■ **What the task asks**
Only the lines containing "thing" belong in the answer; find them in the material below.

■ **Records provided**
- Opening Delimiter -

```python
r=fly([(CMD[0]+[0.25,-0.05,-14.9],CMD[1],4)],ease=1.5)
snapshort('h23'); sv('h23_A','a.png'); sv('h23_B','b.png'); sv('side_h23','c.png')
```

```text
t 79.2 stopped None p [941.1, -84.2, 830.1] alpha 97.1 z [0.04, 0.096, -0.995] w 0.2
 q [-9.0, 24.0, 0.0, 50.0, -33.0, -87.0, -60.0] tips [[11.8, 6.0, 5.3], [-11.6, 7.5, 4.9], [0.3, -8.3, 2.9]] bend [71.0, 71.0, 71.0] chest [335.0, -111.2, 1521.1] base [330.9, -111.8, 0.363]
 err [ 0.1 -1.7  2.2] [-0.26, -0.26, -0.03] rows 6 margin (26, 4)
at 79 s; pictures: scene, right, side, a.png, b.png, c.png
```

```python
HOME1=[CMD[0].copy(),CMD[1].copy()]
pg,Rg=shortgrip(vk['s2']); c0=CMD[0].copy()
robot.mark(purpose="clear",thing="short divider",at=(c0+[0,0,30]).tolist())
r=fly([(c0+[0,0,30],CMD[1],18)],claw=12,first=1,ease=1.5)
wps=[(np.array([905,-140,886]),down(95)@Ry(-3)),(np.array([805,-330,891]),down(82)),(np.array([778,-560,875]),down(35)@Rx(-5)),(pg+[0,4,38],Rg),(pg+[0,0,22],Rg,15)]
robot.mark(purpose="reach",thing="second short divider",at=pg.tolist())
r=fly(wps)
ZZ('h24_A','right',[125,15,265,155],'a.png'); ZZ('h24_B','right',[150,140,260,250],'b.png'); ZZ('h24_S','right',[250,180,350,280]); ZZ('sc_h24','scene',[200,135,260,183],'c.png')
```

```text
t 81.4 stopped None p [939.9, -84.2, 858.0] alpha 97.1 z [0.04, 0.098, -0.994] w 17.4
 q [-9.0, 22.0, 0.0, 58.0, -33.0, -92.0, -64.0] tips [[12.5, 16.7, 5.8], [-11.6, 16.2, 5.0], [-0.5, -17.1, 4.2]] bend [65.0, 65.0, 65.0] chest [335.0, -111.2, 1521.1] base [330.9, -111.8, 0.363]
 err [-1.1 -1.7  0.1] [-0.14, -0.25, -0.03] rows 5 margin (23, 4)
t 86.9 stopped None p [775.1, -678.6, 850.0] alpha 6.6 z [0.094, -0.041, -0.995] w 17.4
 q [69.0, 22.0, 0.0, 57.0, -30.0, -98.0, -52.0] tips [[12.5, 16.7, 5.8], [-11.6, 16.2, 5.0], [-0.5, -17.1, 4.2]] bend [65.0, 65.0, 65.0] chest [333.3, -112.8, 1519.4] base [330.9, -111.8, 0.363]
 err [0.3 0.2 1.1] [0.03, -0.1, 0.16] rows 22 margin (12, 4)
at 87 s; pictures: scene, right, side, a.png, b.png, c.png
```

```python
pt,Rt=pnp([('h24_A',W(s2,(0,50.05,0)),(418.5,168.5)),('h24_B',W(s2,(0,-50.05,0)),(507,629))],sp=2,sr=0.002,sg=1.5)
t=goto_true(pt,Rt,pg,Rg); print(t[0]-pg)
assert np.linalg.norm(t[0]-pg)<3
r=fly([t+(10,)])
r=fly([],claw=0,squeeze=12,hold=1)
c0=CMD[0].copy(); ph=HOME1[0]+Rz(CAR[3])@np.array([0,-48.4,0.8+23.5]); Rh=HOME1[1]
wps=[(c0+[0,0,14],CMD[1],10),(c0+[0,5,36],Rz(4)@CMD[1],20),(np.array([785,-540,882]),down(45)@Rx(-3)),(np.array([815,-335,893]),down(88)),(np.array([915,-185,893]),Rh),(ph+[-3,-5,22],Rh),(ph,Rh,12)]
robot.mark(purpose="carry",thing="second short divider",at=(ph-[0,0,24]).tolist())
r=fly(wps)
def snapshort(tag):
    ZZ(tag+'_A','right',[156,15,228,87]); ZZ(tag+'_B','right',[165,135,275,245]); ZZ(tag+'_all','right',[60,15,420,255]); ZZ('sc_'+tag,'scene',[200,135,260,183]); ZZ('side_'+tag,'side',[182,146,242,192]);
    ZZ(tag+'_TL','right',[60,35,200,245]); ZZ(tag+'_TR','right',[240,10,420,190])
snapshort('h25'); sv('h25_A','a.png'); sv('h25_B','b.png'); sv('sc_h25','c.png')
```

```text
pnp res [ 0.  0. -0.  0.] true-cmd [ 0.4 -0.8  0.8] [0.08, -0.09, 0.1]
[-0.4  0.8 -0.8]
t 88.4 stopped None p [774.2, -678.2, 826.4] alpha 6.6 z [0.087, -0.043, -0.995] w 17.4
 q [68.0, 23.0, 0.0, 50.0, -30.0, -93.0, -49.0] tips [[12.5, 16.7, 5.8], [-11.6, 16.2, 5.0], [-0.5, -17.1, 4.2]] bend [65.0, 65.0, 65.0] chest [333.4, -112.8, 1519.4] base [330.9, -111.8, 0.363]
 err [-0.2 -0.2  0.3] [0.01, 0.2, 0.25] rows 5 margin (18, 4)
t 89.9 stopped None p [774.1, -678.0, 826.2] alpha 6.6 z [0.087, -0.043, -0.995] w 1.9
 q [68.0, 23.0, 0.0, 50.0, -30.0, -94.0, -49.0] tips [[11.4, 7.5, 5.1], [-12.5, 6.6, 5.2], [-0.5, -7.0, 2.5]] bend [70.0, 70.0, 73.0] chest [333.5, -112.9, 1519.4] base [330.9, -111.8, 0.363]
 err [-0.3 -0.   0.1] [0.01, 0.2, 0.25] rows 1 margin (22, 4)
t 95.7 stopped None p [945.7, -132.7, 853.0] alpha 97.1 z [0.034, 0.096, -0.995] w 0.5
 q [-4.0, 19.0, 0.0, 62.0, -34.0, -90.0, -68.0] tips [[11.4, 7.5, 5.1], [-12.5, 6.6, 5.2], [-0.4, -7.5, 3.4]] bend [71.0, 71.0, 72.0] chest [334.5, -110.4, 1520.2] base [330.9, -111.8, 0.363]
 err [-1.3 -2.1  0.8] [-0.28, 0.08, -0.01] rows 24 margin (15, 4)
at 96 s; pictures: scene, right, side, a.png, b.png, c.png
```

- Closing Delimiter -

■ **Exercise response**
robot.mark(purpose="clear",thing="short divider",at=(c0+[0,0,30]).tolist())
robot.mark(purpose="reach",thing="second short divider",at=pg.tolist())
robot.mark(purpose="carry",thing="second short divider",at=(ph-[0,0,24]).tolist())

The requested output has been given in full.